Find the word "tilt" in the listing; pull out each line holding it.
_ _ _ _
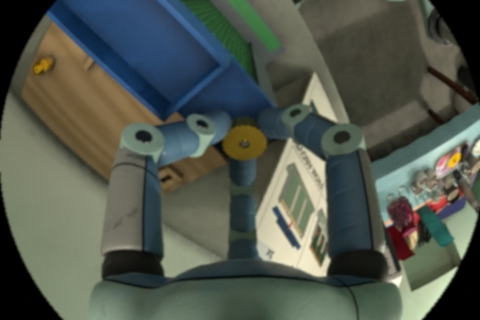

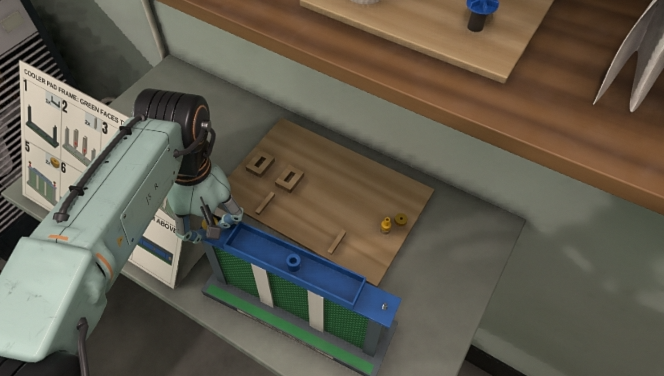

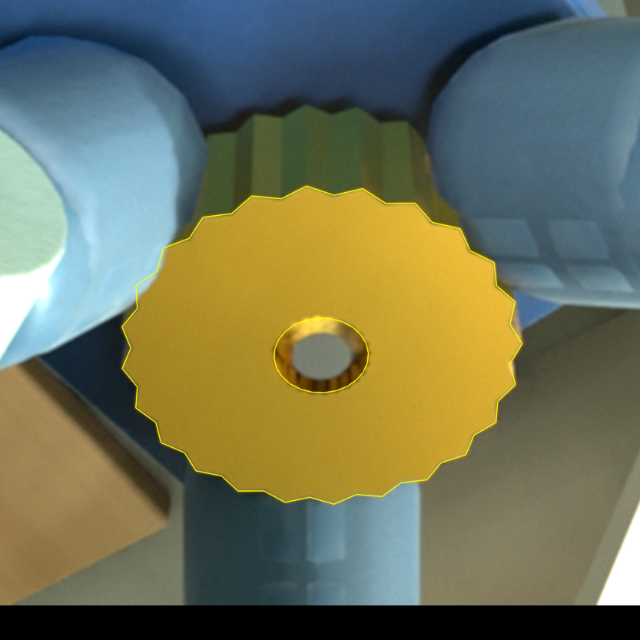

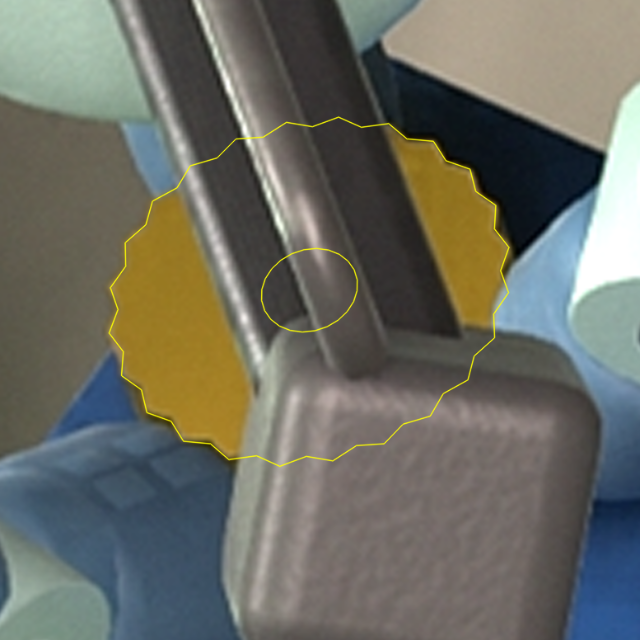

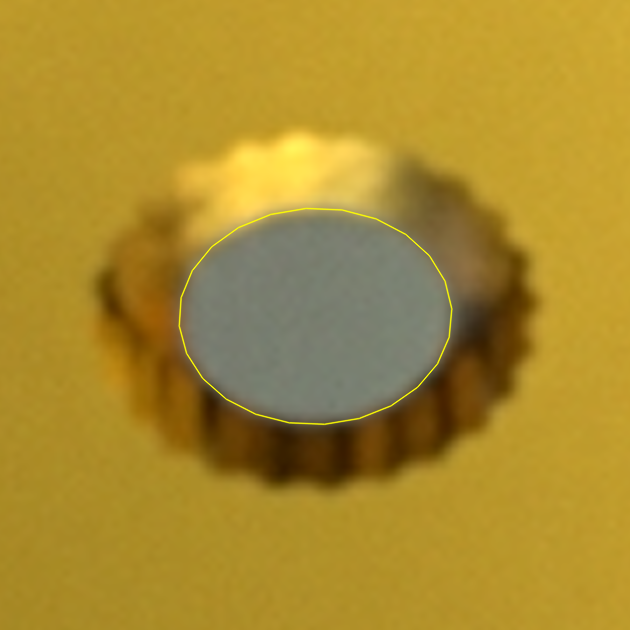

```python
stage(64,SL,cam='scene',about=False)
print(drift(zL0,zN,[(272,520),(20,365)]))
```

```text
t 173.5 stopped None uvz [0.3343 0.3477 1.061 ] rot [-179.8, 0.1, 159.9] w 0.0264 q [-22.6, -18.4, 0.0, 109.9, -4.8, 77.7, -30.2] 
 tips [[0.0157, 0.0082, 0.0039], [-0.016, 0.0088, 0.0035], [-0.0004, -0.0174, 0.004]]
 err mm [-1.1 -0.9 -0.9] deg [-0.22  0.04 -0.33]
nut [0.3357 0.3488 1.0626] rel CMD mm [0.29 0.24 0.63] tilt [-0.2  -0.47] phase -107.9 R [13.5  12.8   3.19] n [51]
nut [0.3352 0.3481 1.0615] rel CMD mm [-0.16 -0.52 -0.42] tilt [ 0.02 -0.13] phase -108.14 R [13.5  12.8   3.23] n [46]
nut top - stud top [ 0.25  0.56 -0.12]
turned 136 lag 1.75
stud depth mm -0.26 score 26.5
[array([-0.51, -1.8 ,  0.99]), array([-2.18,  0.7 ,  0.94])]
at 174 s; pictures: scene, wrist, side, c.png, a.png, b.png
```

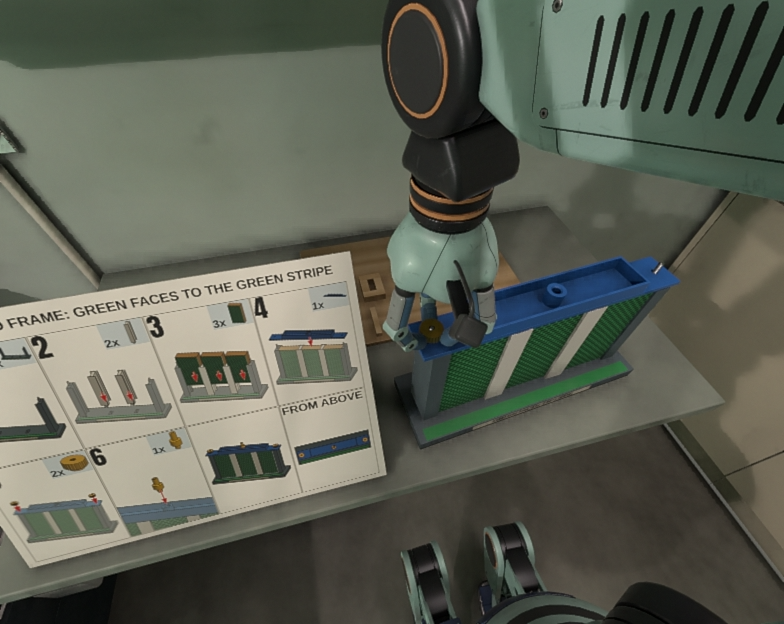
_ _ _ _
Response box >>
nut [0.3357 0.3488 1.0626] rel CMD mm [0.29 0.24 0.63] tilt [-0.2  -0.47] phase -107.9 R [13.5  12.8   3.19] n [51]
nut [0.3352 0.3481 1.0615] rel CMD mm [-0.16 -0.52 -0.42] tilt [ 0.02 -0.13] phase -108.14 R [13.5  12.8   3.23] n [46]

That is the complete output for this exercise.